I have never felt more emotion than in the past couple of weeks. Part of it is attributable to fluctuating hormones, sure. Some is attributable to having babies, the same as anyone. But a big part has to do with the realization of 7 years of infertility plus months of more-difficult-than-usual pregnancy. I am so filled with love, but there’s also a good measure of disbelief, overwhelming retrospective sorrow, hope, worry, wonder… And there you go. I am expressing emotion here on this blog. Emotions which most likely will never be expressed anywhere else, certainly not in writing.

I just don’t see myself writing gushy love letters to my babies under real name for my friends and — gah — family to see. But I am feeling that gushy love, so where do I put it? Here, where I never set out to mommyblog? Some sort of BabySmiling annex? Privately, for only my babies to see someday? I didn’t have an answer on Tuesday during BBBB, and I don’t have one today.

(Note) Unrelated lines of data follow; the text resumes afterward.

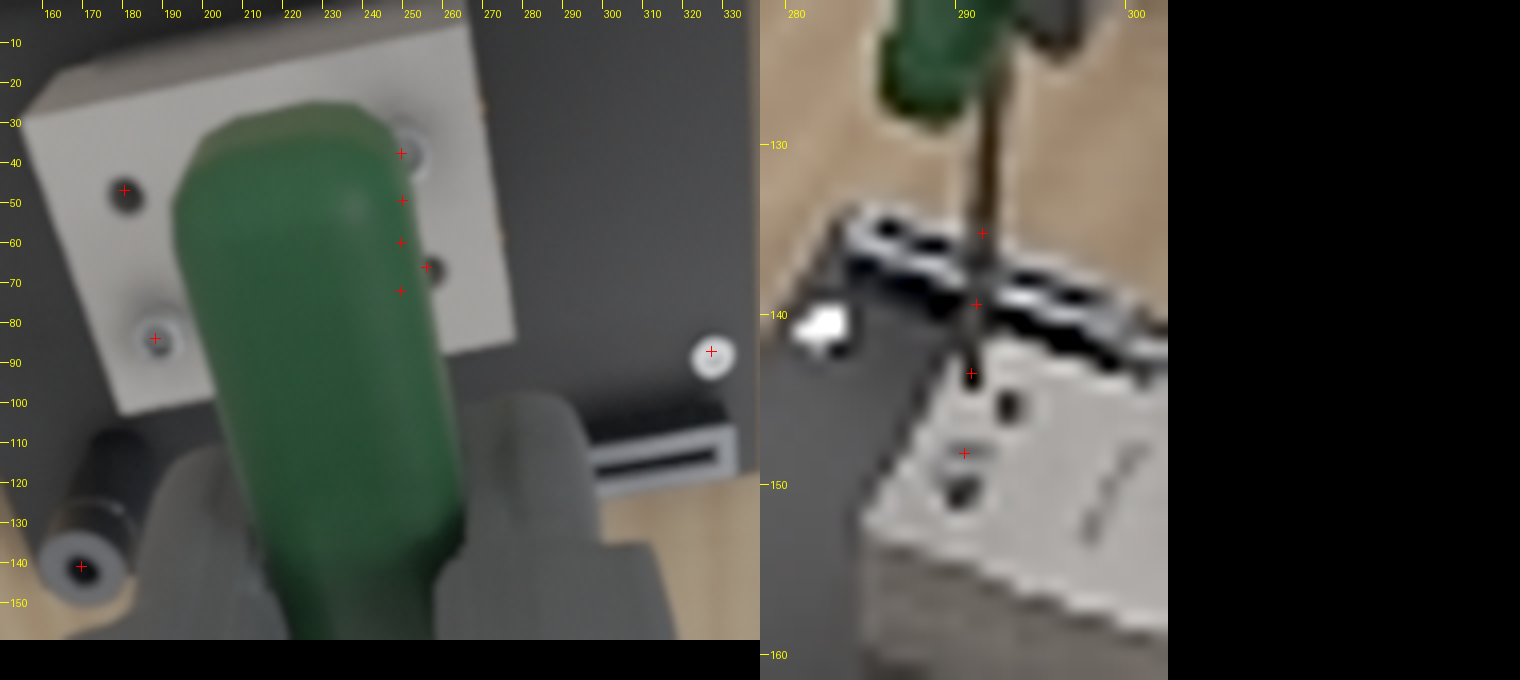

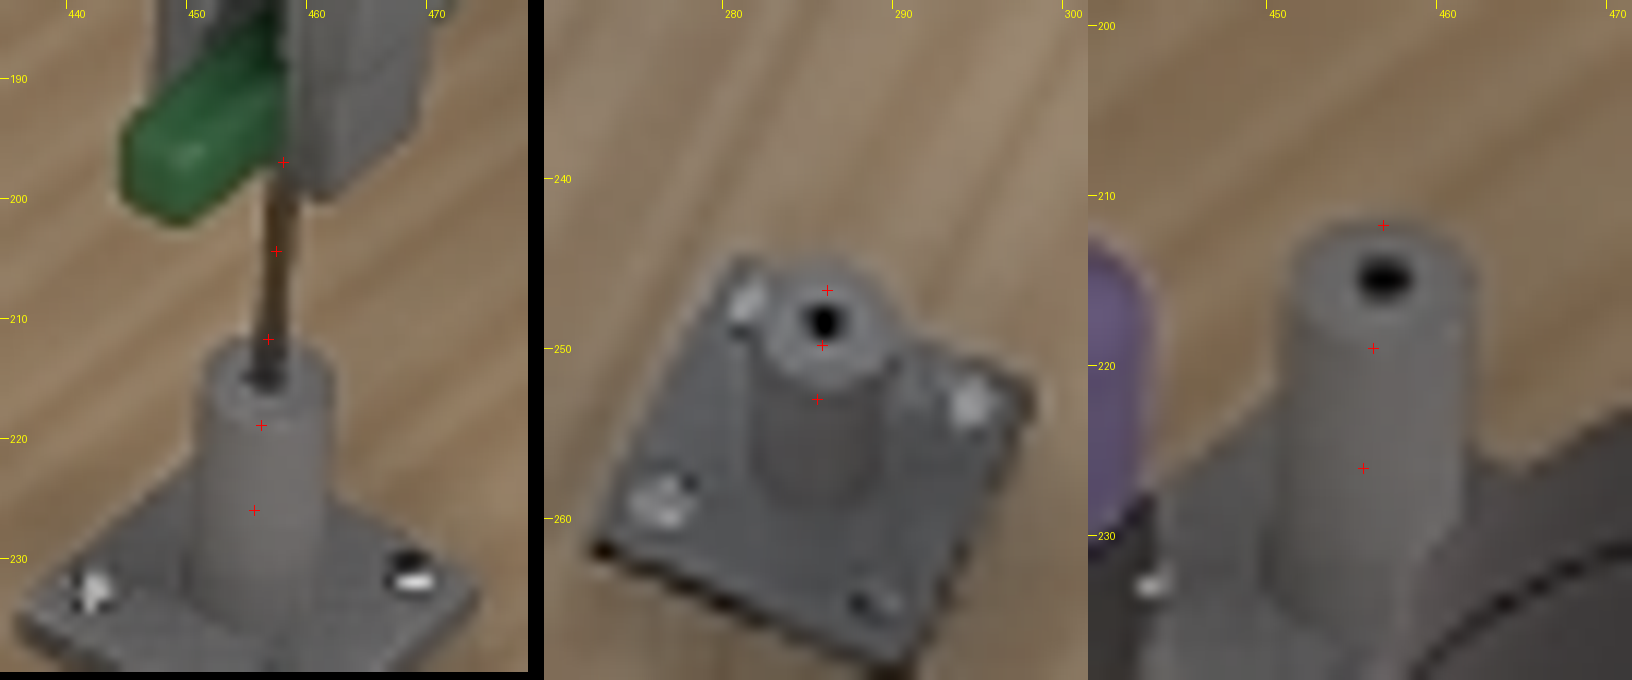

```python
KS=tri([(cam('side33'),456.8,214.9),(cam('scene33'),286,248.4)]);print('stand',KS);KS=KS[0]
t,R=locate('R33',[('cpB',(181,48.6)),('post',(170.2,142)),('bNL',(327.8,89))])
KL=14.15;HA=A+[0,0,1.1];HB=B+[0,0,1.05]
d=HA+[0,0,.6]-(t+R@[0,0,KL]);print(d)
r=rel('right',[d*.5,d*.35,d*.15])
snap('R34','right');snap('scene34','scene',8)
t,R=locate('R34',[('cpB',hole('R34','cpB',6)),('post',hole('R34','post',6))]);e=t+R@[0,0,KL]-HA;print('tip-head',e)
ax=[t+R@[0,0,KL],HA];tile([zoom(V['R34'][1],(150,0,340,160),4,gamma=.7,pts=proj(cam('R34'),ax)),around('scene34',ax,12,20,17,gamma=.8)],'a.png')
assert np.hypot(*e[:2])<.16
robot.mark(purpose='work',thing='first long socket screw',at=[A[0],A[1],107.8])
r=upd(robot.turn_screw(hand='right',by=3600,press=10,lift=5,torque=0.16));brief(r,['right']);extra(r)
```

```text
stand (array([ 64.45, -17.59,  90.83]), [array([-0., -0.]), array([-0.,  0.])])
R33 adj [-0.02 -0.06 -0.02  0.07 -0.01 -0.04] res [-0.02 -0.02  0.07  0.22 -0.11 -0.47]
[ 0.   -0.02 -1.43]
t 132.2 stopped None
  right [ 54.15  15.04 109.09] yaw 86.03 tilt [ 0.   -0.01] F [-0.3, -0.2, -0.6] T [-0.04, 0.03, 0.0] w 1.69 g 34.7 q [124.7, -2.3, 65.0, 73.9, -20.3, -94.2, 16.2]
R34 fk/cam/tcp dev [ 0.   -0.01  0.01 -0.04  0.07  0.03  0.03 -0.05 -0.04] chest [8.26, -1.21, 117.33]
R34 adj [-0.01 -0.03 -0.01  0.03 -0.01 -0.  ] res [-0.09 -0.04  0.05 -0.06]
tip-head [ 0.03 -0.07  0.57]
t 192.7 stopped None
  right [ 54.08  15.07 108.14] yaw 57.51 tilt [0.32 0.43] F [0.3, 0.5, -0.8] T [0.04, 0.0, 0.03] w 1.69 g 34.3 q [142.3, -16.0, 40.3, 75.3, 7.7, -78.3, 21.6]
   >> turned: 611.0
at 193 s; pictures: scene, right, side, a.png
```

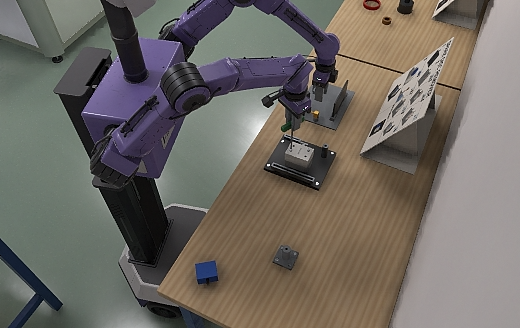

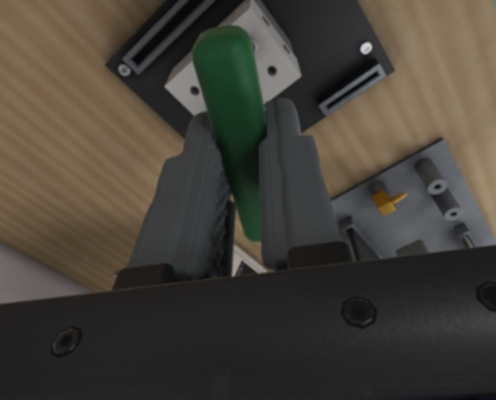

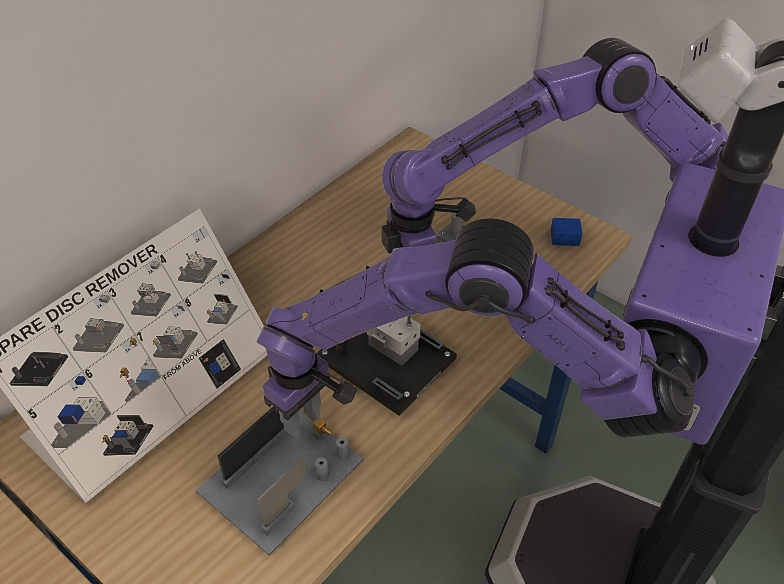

On your blog, how much emotion do you express? Is that more or less emotion than you tend to express in real life?

Cold Coffee Report

November 14, 2008

Yesterday I informed you of the my first meeting with an IRL support group, which then was upcoming and now has passed. Without going into specifics (for the sake of confidentiality), here’s how it went.

  1. No cold coffee. Tea.
  2. Several people have seen the same RE as I have (Dr. Full Steam Ahead), and multiple other professionals’ names were mentioned as common links. One benefit of local IRL support group over blogging, I suppose.
  3. The blogging format works better for me than the in-person talking format. On a blog, you can always offer a complete story/argument/thought. Even when commenting, you get the space you need to say what you have to say. Sometimes in conversation, it can be hard to get points in before someone else starts talking, or lines of conversation get redirected before you can talk. That’s really saying something, because as you may have guessed by now, I am neither quiet nor shy — nor taciturn!
  4. Because it’s a safe space, people really expose their vulnerabilities. I suppose that many bloggers do too, but the effect is different when you can actually see people crying, or expressing anger, or looking afraid, or numb. In that regard, blogging is probably easier to manage emotionally — as a reader, if you are overwhelmed by someone’s display of emotion, you can just click away or skim the rest of the post. And if you want to respond to emotion, you can offer appropriate words in a comment whether or not you actually feel them. Mustering genuine empathy is a lot more work in person — and it becomes obvious when you’re forcing it. From the perspective of the writer/speaker, I think it’s more comfortable to blog difficult emotions than speak and feel them to a room of people. At least for me.
  5. There are bloggers that I would meet up with if the opportunity arose, but I would have to have made a strong personal connection. With the support group, I could see random lunches happening after only a couple of meetings — the bar is set lower.
  6. As with blogging, people are at all sorts of different stages in the process. As a blog reader, I can and often do choose to focus on people at similar stages to mine. As a support group member, you’re stuck with the newbie and the woman who may be pregnant at the next meeting. On the other hand, as a relative veteran, you are seen as a source of information.
  7. I didn’t mention anything about blogging. I don’t know that I will.
  8. There are all sorts of things I’ve blogged about that I don’t think I’d ever say in the group. They may know my name and face and other identifying info, but you get more of me.

If anyone has questions (such as Cara, who is trying to start her own loss support group), I may answer them in the comments or I may hold them for another post. I will probably write another post later about some other process issues, such as things that I expected to get said that didn’t, or things that I was surprised actually came out of someone’s mouth. You know I love a cliffhanger. But first, the hysteroscopy. And then a proper Show and Tell. And maybe a Perfect Moment Monday.

The bottom line? I like blogging better. But I’ll still go back.